Schischekiana
A câmara aproxima-se num travelling frenético acompanhando umas espáduas ainda sem rosto que se deslocam de forma igualmente descompassada. Contornando o corpo - robusto e pesado-, que nos é dado a conhecer de costas, vemos finalmente o rosto: um homem de meia-idade, com barba mal aparada e cabelo revolto e um olhar pequeno mas insinuante. É Slavoi Schischek.
A primeira impressão com que ficamos quando Schischec começa a falar é que ele é atrasado mental. Um inglês roufenho e entrecortado por interjeições, uma voz desarmónica e atabalhoada que projecta um discurso caótico enquanto se faz acompanhar de uma coreografia ritmada de trejeitos. A mão sobe compulsivamente ao cabelo enfiando os dedos displicentemente entre a testa e uma melena mais rebelde que teima em cair para a frente dos olhos e que Schischek empurra para trás com uma brusquidão estudada; daí descai pressurosamente sobre o nariz alisando as narinas como se acentuasse que algo profundo e desconcertante acabasse de ser dito - gestos compulsivos que são acompanhados por um menear tumultuoso da cabeça e por um tom de voz que dir-se-ia improvável num homem daquela estatura.
No princípio do documentário Schischek conta-nos que foi candidato à presidência da Eslovénia pelo Partido da Democracia Liberal e que ficou em segundo lugar porque um dos seus opositores cometeu o dislate de, num debate televisivo, dizer que o QI de Schishek valia o dobro do de todos os candidatos ali presentes.
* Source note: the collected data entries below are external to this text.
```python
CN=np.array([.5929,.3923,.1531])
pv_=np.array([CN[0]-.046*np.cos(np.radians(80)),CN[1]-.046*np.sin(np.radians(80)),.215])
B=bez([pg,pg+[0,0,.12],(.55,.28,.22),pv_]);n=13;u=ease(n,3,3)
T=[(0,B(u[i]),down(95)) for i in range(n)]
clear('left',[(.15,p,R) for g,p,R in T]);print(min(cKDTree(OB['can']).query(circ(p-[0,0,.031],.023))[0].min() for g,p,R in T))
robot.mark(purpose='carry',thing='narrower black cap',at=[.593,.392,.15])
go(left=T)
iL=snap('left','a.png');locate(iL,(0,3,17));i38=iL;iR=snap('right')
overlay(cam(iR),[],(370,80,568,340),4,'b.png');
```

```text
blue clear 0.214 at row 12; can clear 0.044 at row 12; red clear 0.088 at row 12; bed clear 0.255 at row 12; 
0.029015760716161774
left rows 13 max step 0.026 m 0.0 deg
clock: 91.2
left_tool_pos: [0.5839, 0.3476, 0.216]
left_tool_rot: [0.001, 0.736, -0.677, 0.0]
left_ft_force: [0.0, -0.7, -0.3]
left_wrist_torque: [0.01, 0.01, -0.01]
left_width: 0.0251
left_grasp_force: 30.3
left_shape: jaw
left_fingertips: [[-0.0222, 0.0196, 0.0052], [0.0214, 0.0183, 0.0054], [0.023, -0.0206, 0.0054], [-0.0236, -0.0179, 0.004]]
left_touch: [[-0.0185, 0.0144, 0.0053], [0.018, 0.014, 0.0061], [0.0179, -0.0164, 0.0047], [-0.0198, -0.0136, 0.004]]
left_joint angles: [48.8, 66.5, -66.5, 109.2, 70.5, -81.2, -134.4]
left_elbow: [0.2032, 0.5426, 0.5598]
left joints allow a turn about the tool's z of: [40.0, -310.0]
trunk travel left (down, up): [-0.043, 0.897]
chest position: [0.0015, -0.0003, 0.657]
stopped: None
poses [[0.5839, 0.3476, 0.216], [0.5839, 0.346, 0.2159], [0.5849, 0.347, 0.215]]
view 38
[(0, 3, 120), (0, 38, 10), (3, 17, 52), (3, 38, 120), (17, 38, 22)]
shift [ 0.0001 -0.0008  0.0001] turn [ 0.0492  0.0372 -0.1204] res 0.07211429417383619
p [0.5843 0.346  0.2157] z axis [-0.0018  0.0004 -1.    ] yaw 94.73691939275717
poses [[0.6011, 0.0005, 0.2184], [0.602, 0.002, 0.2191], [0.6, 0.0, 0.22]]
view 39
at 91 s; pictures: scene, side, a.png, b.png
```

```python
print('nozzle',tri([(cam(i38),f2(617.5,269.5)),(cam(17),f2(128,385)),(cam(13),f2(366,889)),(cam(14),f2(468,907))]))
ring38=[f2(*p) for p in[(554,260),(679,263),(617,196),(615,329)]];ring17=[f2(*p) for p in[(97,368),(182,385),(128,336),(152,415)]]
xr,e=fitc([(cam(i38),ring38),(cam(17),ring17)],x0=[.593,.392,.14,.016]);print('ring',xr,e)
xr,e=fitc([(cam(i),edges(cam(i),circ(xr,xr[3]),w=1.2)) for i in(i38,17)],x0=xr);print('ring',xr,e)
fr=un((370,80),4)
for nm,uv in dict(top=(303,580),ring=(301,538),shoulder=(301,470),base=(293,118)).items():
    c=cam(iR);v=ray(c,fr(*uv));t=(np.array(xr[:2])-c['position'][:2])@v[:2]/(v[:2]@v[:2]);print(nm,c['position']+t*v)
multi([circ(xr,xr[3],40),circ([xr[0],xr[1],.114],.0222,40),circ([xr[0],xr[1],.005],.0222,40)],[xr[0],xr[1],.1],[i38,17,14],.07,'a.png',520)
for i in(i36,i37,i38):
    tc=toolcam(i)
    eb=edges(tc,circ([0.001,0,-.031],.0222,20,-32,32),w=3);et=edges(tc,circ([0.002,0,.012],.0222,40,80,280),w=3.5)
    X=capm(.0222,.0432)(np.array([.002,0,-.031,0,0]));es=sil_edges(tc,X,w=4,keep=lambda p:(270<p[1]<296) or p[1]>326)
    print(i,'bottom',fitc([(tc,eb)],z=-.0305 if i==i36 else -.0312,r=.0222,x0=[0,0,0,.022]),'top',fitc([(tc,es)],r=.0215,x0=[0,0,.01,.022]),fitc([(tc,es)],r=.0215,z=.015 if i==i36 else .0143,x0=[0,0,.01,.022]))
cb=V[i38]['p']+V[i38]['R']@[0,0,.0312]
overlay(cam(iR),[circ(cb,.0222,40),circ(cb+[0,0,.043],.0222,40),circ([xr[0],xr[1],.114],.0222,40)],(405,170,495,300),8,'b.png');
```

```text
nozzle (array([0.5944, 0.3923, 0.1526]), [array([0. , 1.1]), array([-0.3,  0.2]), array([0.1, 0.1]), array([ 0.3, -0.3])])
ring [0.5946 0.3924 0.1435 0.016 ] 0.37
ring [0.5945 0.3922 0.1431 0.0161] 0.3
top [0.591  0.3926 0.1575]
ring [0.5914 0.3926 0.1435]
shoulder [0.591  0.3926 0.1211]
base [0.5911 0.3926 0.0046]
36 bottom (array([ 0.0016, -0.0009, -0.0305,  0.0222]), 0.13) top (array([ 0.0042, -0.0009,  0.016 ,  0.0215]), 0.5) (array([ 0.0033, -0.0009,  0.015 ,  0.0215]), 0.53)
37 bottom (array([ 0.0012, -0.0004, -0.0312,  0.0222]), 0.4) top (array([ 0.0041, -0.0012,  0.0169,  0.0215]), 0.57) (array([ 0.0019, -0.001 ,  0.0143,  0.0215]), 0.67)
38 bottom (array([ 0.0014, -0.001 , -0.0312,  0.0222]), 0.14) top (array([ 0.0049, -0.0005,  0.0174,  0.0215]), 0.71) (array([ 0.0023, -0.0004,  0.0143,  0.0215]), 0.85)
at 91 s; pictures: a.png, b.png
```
Schischek ri, enfatisando que em televisão não se podem cometer erros infantis. No final do documentário vemos o entrevistador do be.tonight show (ou qualquer coisa parecida), que acabou de falar com Schischek, dizer em gargalhadas estentórias que nunca se divertiu tanto numa entrevista. Schischek acabara de lhe explicar, perante a acusação de ele ser demasiado hermético, reciclando ume velha piada de Popper, que as suas ideias podiam ser contadas à avó do entrevistador, rematando que a acusação de hermetismo não era mais do que propaganda de classe.
Pelo meio é um desfilar de poses e afirmações narcisistas, de uma vacuidade a roçar o insuportável e perfeitamente inconsequentes. Numa conferência em Buenos Aires, Schischek acaba a sua palestra, sobre como combater o capitalismo, e puxa do seu telemóvel de terceira geração para verificar, supomos, as chamadas recebidas. Nos rostos da audiência perpassa um marcado desalento e as pessoas vão saindo lentamente com um passo desencorajador. Nos Estados Unidos, numa qualquer Uiversidade, no final de uma outra preleição,um aluno aproxima-se de Schischek e abraça-o dizendo que era a primeira vez que abraçava um intelectual super star. Á entrada da Universidade de Buenos Aires alguém se aproxima a pedir-lhe um autógrafo, pedido ao qual Schischek acede fleumaticamente para, acto contínuo, se virar para a repórter que o acompanha e dizer que detesta aquilo e que não suporta as multidões que o assediam.
Não podemos senão pensar que Schichek é a imagem acabada do pluis de juissance que ele sistematicamente critica na sociedade capitalista. No limite do cinismo intelectual, Schischek ataca as poses de Lacan enquanto visiona um programa cultural francês do qual Lacan era o responsável nos idos 70. Lacan parece um Boris Karlof que tivesse aterrado de repente na televisão e comecasse a falar numa linguagem indecifrável. Já então se prenunciava a era dos intelectuais televisivos que mais tarde conheceriam os seus expoentes nos super-mediáticos Finkelkraut e Henri-Levi cujo moto poderia ser "o importante é montar a tenda e gerir o espectáculo".
Começa a ser perceptível o aparecimento de um conjunto de acólitos indefectíveis que vêm operando uma colagem ao fenómeno Schischek: cultivam um discurso feito de afirmações tão peremptórias quanto vazias; entretêm-se a salientar o panegírico da irresponsabilização; e até copiam os mesmos traços físicos. Nesta pequena legião pouco se vislumbra de verdadeiramente interessante ou mobilizador. Tal como Schischek, o que importa é parecer.
Schischek esclareceu no início que apenas aparentava humanidade, mas que no fundo era um monstro. Faríamos bem em acreditar. Esqueceu-se foi de acrescentar que era um monstro inconsequente.